Districts Face Textbook Costs for Low-Income Students in Dual Credit Courses

High-quality open educational resources can avoid another hit to the budget

This article was submitted by Sarah Bidwell, Assistant Director, Content Marketing at OpenStax, Rice University and Scott Hochberg, Policy Research Scholar at OpenStax, Rice University.

Yet another new cost is looming for districts and charter schools in Texas. Many colleges and universities are opting into the state’s Financial Aid for Swift Transfer (FAST) program designed to support lower-income students in dual credit courses. The program provides state funds to pay students’ tuition, but also mandates that students receiving that assistance cannot be charged any course costs - including textbooks and related materials.

Districts and charters, or their higher education partners that participate in FAST, will need to absorb the cost of selected course materials for students or, if they are unable or unwilling to do so, reconsider their dual credit course offerings. Neither of these is an ideal solution as dual credit courses increasingly play a pivotal role in a student's academic pathway, but a solution is readily available.

Open educational resources are a solution

Open educational resources, commonly referred to as OER, are free instructional materials that students, faculty and parents can access, use, and share. Over the years, OER has evolved to include high-quality textbooks, multimedia resources, and learning technology and have become a significant part of the landscape in higher ed, and increasingly, in k-12.

Spring ISD is one of many districts already using OER in their dual credit courses. Sharla Morning, a virtual social studies teacher at Spring ISD believes “choosing quality open educational resources is the equitable, logical choice for dual credit programs. For zero cost, students get access to rigorous content with the ability to be fully customizable by teachers and instructors to meet the unique needs of their learners.” She adds “There is no better way to help [students] with this transition [into higher education] than to provide them with high-quality instructional materials without negatively impacting school budgets or students' families.”

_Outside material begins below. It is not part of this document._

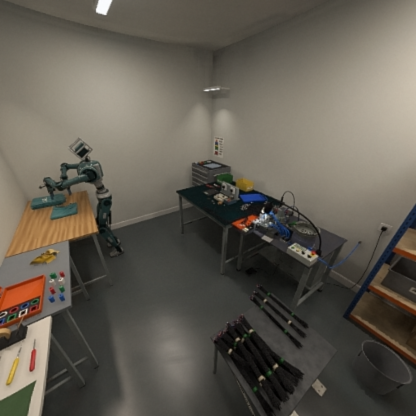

Much OER is designed and shared by teachers. But there are also major publishers who provide turnkey OER that is indistinguishable from expensive commercial textbooks. Rice University’s OpenStax provides completely free digital course materials that undergo rigorous peer review by subject matter experts. OpenStax materials are currently being used by 70% of colleges and universities across the US.

For those who prefer print over digital, the standard OER license allows schools to make whatever print copies they need. OER publishers like OpenStax also often offer low-cost print copies.

Texas law requires consideration of OER when planning dual credit courses

It is ultimately the role of the higher ed institution to choose the textbook for each dual credit course. But the Texas Education Code requires that OER be part of the discussion when planning each course. Section 28.009 (b-2) requires that any agreement to provide a dual credit program must “require the district and the institution to consider the use of free or low-cost open educational resources in courses offered under the program.”

Not having that discussion when planning dual credit offerings can result in substantial textbook costs that can no longer be passed on to students who are in the FAST program.

By making administrators aware of the role of open educational resources in dual credit courses, school business officials can lead their districts towards financial savings without compromising quality of education.